By Rashmi Wickramasinghe
Erwinia is a genus of bacteria. There are more than thirty species in this genus. Most of the Erwinia species are plant pathogens. It is the cause of diseases such as blights, cankers, die-back, leaf spots, wilts, discoloration of plant tissues, stalk rot, crown rot and stem rot.
How do the plants get infected?
Let me share a small story with you. One day, a very fat farmer went to irrigate his vigorous potato cultivation using a small bucket. The water source was a retention pond. He had to walk to the pond then to the field back and forth through narrow bunds between the crops.

Since he was very fat it was very hard for him. He even stumbled and fell down on the plants and the plants got damaged. Days passed and he found that his potato cultivation is infected with a disease called soft rot caused by Erwinia species.
What has happened? When the farmer stumbled down, the plants got damaged and Erwinia was there in the field. This opportunistic pathogen infected the tissues of the potato tubers. Erwinia can enter the plant body through insects also.
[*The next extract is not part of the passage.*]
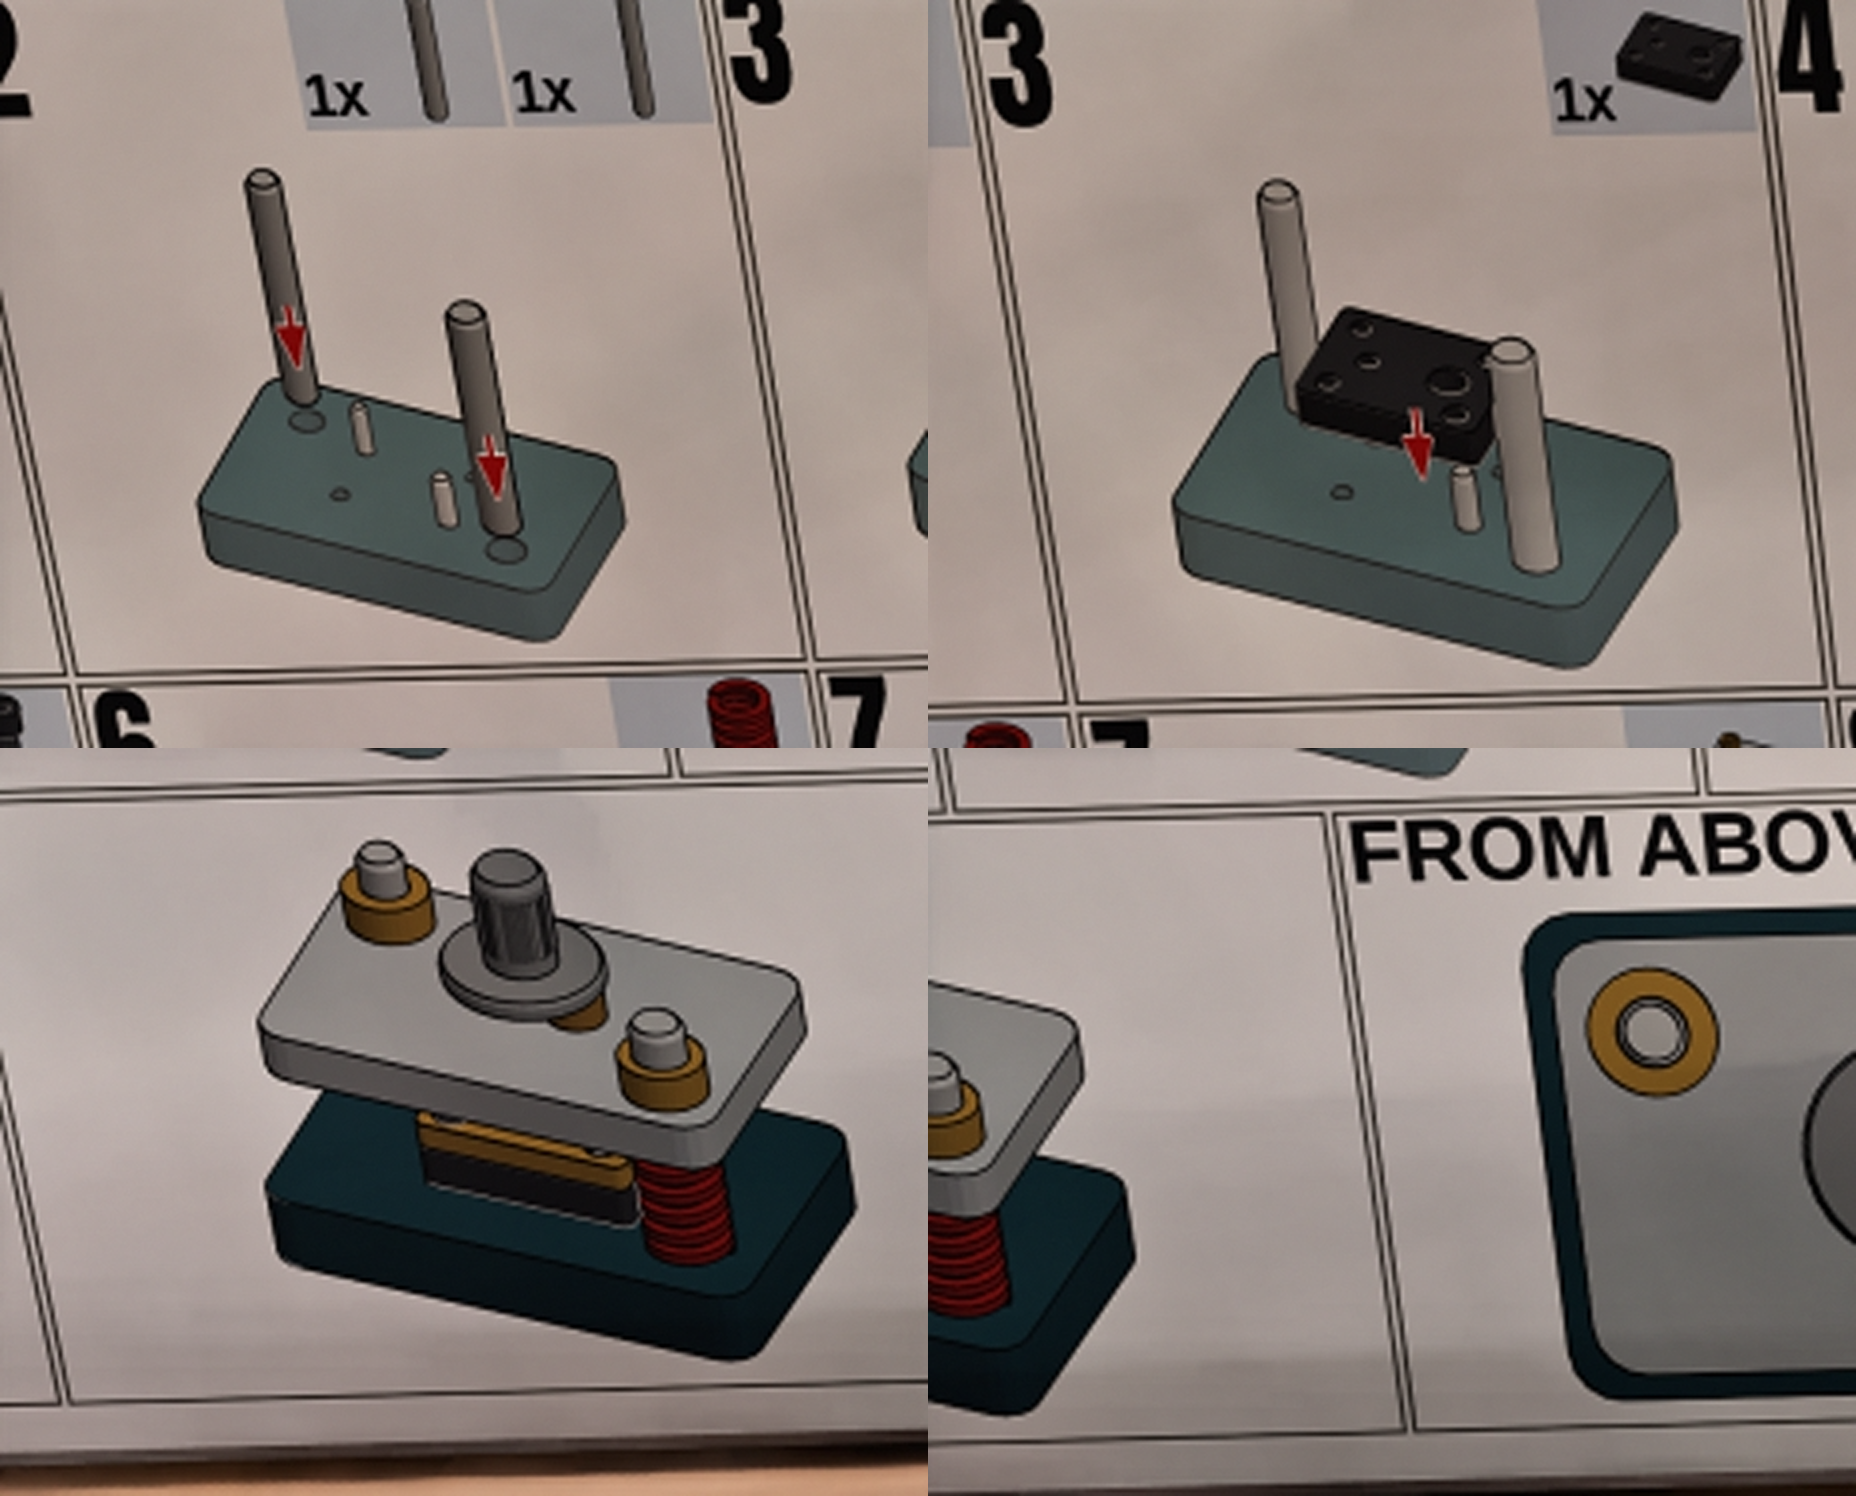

Three Erwinia species that cause soft rot in potatoes. Erwinia carotovora ssp. carotovora, E. carotovora ssp. atroseptica and E. chrysanthemi
How do they infest plant tissues?
Plant cells have cellulose on their walls. The cells are bound together with pectin. Erwinia can produce enzymes that can break down both cellulose and pectin. We call those enzymes pectolytic and cellulolytic enzymes. After the cells are broken down with these enzymes, Erwinia absorbs the nutrients in the plant.
They love high humidity and moisture because it triggers the release of bacterial digestive enzymes that can break down plant tissue.
How Erwinia enter the field?
Erwinia cells have tails that call flagella. Using flagella bacteria swim through wet soil and over plant surfaces then they enter the plant. The water source was a retention pond. Since water in there is reutilizing water the probability of Erwinia being in the pond water is high.
Also, by contaminated tools, soil, and insects, Erwinia can be transmitted to the field.

How to identify a disease caused by Erwinia?
That fat farmer felt a fishy smell in the air. First, he thought that the smell is from his clothes. He hadn’t done laundry for weeks. But it was not coming from his clothes. Then he sniffed the plants. Eureka! The smell was coming from the plants.
The fishy odor he smelt was coming from the plants due to the breaking down of the plant tissues by Erwinia.
Is Erwinia always bad?
NO!
Erwinia uredovora has a gene that helps rice seeds to biosynthesize beta carotene. This gene was incorporated to rice and Golden Rice was created. It is rich in beta carotene which is converted into vitamin A when metabolized by the human body. This is intended to be used to overcome the Vitamin A deficiency worldwide.